One for all…- the media wrong together

It occurred to me, as it usually does reading coverage following Bush speeches, that the BBC had missed the point about Bush’s speech containing his statement on Khalid Sheikh Mohammed et al when they headlined it “Bush admits to secret prisons”.

They were not alone in their absurd focus- which is really a kind of ‘told you so’ journalism, the ‘told you so’ involving restating the unnecessary- and, of course, stating the untrue, that Bush mentioned “prisons”, when he didn’t.
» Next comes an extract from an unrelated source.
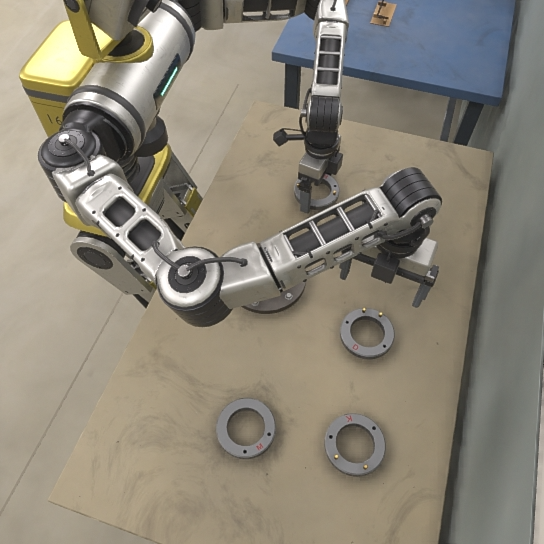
As the boys from Powerline pointed out concerning the very similar AP focus:

“This is not exactly a news flash. We knew that Khalid Sheikh Mohammed et al. were not at Guantanamo, and no one ever imagined that they were inside the U.S. The fact that this handful of top-level terrorists was being held by the CIA, somewhere outside the U.S., has been known and widely reported for years.”

Exactly. Not even news, agendarising in the face of some well above-par Bush performances of late.

I was impressed by a far more apt and interesting headline from Hot Air, which was far more newsy although it should properly have been something like “terrorist masterminds to get Geneva protection”. This places the balance where reasonable people would place it: regarding terror suspects as the suspicious ones; permitting them respite an act of compassion.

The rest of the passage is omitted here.